Em falta está um medicamento que concentra três substâncias ativas num único comprimido e a respetiva terapêutica de substituição, ou seja, os três componentes em separado. "Nenhuma das versões está disponível para os doentes" em ambulatório, que vão ao hospital buscar os medicamentos, afirma o coordenador do Centro Anti-discriminação do GAT, Pedro Silvério Marques. Segundo o ativista, serão cerca de 315 os seropositivos seguidos na unidade hospitalar do Funchal.

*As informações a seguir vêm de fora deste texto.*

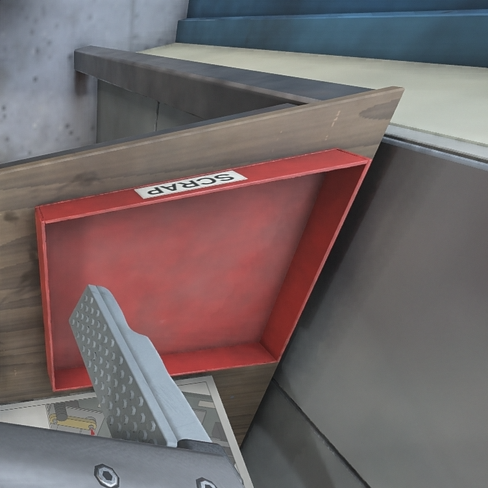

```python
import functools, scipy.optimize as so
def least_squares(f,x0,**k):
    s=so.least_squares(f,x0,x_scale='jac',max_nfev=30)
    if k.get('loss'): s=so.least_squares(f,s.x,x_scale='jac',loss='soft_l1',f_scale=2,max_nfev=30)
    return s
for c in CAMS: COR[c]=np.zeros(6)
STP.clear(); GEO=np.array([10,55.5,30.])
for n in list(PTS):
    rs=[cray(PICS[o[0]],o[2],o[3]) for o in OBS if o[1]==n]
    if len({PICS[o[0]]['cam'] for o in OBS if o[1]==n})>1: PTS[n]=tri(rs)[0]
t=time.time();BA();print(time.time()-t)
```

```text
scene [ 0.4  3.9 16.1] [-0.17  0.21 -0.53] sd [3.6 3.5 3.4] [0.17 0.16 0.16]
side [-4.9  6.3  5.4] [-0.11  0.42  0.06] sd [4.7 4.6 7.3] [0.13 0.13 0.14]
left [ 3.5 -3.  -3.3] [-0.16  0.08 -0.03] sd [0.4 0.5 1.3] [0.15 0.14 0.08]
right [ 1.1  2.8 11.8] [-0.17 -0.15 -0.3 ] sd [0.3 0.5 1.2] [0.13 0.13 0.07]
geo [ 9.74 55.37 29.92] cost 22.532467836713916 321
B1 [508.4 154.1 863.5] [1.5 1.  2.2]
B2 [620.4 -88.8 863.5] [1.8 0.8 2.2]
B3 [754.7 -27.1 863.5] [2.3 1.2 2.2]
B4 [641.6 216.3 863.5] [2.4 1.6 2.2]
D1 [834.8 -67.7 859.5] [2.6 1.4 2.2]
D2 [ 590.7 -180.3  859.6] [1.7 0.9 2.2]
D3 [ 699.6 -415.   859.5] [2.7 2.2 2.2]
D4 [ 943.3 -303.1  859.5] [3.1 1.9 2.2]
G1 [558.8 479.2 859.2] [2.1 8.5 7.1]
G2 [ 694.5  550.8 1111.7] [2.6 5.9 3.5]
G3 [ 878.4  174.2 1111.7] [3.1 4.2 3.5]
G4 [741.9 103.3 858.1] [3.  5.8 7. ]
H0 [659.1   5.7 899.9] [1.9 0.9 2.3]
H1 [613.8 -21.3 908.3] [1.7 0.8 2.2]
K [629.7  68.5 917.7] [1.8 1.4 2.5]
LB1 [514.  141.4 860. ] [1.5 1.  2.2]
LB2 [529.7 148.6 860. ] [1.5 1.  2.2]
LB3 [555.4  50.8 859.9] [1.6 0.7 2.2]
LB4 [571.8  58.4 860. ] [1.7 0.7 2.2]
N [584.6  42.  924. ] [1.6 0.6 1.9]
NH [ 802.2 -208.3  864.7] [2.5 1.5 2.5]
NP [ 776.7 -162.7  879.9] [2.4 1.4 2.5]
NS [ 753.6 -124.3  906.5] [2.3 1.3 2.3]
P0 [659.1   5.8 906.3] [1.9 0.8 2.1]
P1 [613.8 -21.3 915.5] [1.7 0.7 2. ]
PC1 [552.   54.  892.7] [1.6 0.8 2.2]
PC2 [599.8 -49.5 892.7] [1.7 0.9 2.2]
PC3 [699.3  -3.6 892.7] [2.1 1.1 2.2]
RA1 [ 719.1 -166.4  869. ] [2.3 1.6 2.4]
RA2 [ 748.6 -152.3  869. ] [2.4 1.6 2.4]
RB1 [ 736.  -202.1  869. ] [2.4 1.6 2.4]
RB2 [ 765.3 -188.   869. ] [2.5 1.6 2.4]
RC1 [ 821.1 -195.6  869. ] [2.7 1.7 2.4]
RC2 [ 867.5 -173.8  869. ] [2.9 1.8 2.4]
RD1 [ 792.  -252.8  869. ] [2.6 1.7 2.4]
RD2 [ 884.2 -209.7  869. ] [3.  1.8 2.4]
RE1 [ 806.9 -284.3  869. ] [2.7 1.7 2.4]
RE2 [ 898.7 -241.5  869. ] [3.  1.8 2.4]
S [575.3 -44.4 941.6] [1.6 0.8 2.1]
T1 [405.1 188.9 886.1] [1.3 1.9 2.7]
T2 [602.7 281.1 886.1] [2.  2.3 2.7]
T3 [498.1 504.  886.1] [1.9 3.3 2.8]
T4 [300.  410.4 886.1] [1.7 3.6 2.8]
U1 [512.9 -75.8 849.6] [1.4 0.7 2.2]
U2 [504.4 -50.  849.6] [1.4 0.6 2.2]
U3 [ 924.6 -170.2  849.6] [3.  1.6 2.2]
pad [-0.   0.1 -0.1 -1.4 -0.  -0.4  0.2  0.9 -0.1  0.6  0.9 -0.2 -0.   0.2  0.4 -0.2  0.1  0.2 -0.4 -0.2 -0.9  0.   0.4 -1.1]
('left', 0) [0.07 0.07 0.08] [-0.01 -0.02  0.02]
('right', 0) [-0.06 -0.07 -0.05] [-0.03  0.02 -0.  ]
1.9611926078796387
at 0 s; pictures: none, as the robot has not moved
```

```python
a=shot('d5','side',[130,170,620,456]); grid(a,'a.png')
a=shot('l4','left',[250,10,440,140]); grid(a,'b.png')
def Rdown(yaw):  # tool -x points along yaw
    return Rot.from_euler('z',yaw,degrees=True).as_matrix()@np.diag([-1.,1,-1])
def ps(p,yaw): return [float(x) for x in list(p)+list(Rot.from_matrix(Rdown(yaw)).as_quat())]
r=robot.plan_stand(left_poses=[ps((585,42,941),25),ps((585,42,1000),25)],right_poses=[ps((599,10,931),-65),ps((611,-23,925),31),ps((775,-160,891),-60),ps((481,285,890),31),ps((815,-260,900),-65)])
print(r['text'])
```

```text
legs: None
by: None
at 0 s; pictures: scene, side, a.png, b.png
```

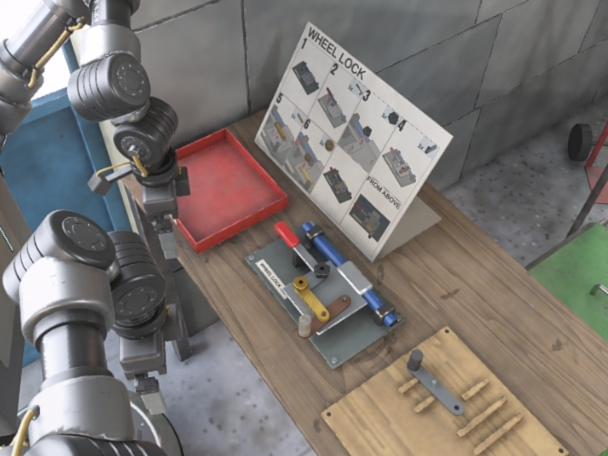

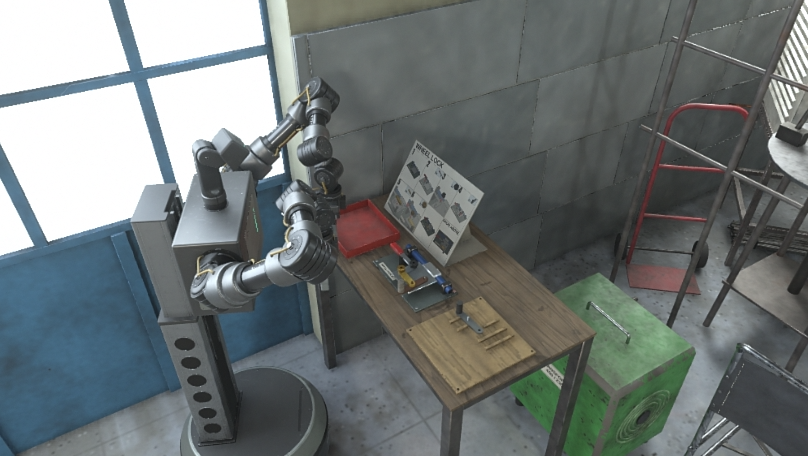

"Os medicamentos não chegam à Madeira em caravelas. Há uma péssima gestão dos serviços de Saúde da Madeira, que não respondem aos nossos pedidos. Em janeiro fizemos queixa sobre a existência de falhas e ainda ninguém respondeu, nem mesmo o diretor do hospital", critica Pedro Silvério Marques. "Houve sempre problemas. No ano passado a situação agravou-se e a farmácia começou a abrir embalagens para dividir e assim conseguir dar medicação a todos os doentes, mas agora a rutura é total."

Ao Expresso, os responsáveis pelo Hospital do Funchal reconhecem que "os stocks deste tipo de medicamentos na farmácia hospitalar sofrem vários tipos de oscilações" e que "no dia de hoje, 22 de abril, apenas está em falta um antirretroviral". Por escrito, esclarecem ainda que "nas últimas 48 horas, os serviços farmacêuticos do hospital rececionaram outros antirretrovirais que estavam em rutura, do que se conclui que a situação está a ser gradualmente reposta".

A farmácia de ambulatório dos serviços de Saúde locais têm 3,5 milhões de euros para antirretrovirais durante este ano, mais meio milhão do que no ano anterior. O reforço é justificado pelo hospital com "o aumento do número de doentes portadores de VIH na região". Por isso, acrescentam que, "cientes da dificuldade ao nível do fornecimento da medicação aos doentes, os serviços optaram pelo fracionamento das quantidades a todos os doentes, de modo a reduzir ao máximo a interrupção da terapêutica, assim como as suas consequências". E, "em alguns casos, foi proposto pelo médico assistente terapêutica de substituição".

A legislação em vigor prevê que os antirretrovirais sejam distribuídos preferencialmente para um período de 90 dias ou, pelo menos, para um mês. O objetivo é evitar sucessivas deslocações aos hospitais e facilitar a necessária adesão total ao tratamento.